Using composition lets each developer work on isolated packages without needing to understand the entire inheritance hierarchy, improving maintainability.

Principle 6: Be parsimonious

Write the smallest program that solves the problem; avoid bloated code that becomes hard to evolve.

Principle 7: Transparency

Code should be visible and understandable so reviewers can quickly grasp its behavior; clear naming and documentation increase transparency.

Principle 10: Avoid novelty for its own sake

Design APIs with familiar, intuitive names (e.g., use X and Y for coordinates rather than obscure terms) to reduce learning cost.

Principle 11: Silence is golden

Log only essential information; excessive logging obscures real issues.

Principle 12: Fail fast with clear errors

When an exception occurs, surface it immediately with sufficient context to aid debugging.

Concrete practice points (Golang)

Enforce code formatting 100 %.

Files must not exceed 800 lines; split when they do.

Functions should stay under 80 lines; refactor otherwise.

Nesting depth should not exceed four levels; use early returns.

if !needContinue {
    doA()
    return
}
doB()
return

Early returns decouple logic and reduce nesting.

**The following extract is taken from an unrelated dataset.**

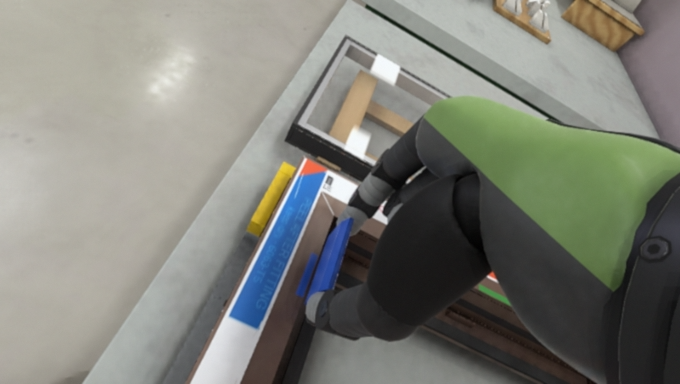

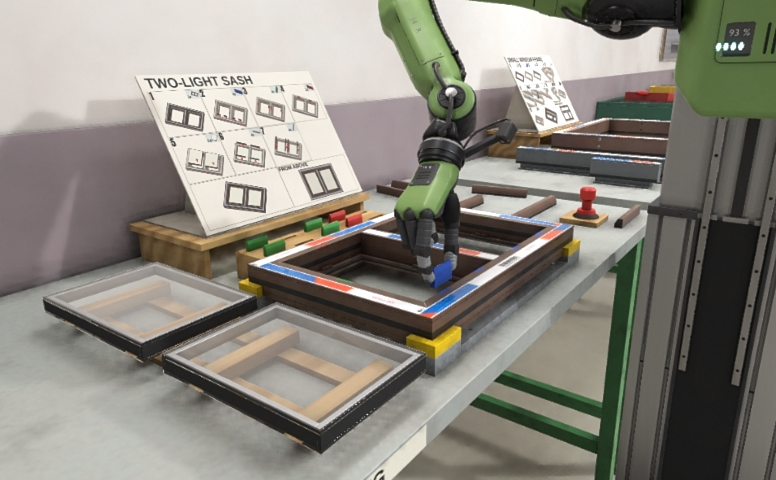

Keep definitions non‑redundant across packages, directories, and structs.

Organize code hierarchically with meaningful directories and packages.

Refactor locally when old code violates current principles.

Use a single Git repository for most code; extract highly reusable components into separate repos.

Ask questions immediately when something is unclear; treat review as a growth opportunity.

Log minimally but include key identifiers.

Use trpc and align with leadership on code‑quality goals.

Eliminate duplication relentlessly.

Mainline development

Reviews should stay under 500 lines to remain effective; larger changes become hard to review and risk quality.

Continuous Integration (CI) practices are also essential for maintaining code health.

Recommended reading

Read "The Art of Unix Programming" for timeless engineering wisdom, and "Software Engineering at Google" for modern large‑scale practices.